Adjustments to the Market Measure
          If at any time a Market Measure Publisher makes a material change in the formula for or the method of calculating a Market Measure, or Market Measure component, or in any other way materially modifies that Market Measure so that the Market Measure does not, in the opinion of the Calculation Agent, fairly represent the level of the Market Measure had those changes or modifications not been made, then, from and after that time, the Calculation Agent will, at the close of business in New York, New York, on each date that the closing value of the Market Measure is to be calculated, make any adjustments as, in the good faith judgment of the Calculation Agent, may be necessary in order to arrive at a calculation of a level of a stock index, in the case of equity-based Market Measures, or of a level of a commodity futures index, in the case of a commodity-based Market Measure, comparable to such specific Market Measure as if those changes or modifications had not been made, and calculate the closing level with reference to the Market Measure, as so adjusted. Accordingly, if the method of calculating a Market Measure is modified so that the level of the Market Measure is a fraction or a multiple of what it would have been if it had not been modified, then the Calculation Agent will adjust the Market Measure in order to arrive at a level of the Market Measure as if it had not been modified.

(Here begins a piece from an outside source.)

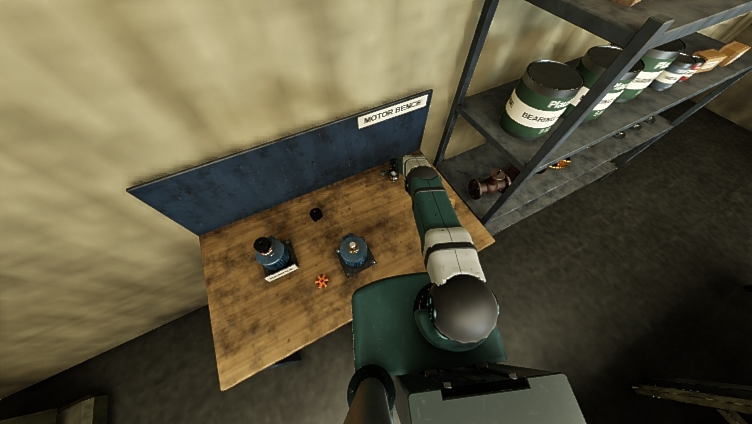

Discontinuance of the Market Measure or Termination of a Market Measure License
          If a Market Measure Publisher discontinues publication of a Market Measure to which an issue of Notes is linked, or one or more components of a Market Measure in the case of a basket, or if our license in respect of a Market Measure is terminated, and such Market Measure Publisher or another entity publishes a successor or substitute market measure that the Calculation Agent determines, in its sole discretion, to be comparable to that Market Measure (a “successor market measure”), then, upon the Calculation Agent’s notification of that determination to the trustee, AIGPF and AIG, the Calculation Agent will substitute the successor market measure as calculated by the relevant Market Measure Publisher or any other entity and calculate the Ending Value as described above under “—Payment on the Maturity Date”. Upon any selection by the Calculation Agent of a successor market measure, AIGPF will cause notice to be given to holders of the Notes.

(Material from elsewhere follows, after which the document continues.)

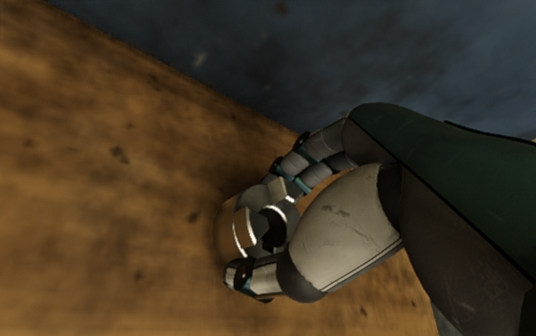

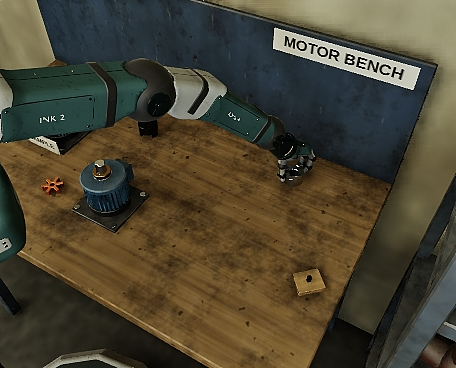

          In the event that a Market Measure Publisher discontinues publication of a Market Measure, or if our license in respect of such Market Measure is terminated, and:
    the Calculation Agent does not select a successor market measure; or
 
    the successor market measure is not published on any of the Calculation Days or the Calculation Day, as applicable,
the Calculation Agent will compute a substitute level for the Market Measure in accordance with the procedures last used to calculate the Market Measure before any discontinuance or termination. If a successor market measure is selected or the Calculation Agent calculates a level as a substitute for a Market Measure as described below, the successor market measure or level will be used as a substitute for that Market Measure for all purposes, including the purpose of determining whether a Market Disruption Event exists.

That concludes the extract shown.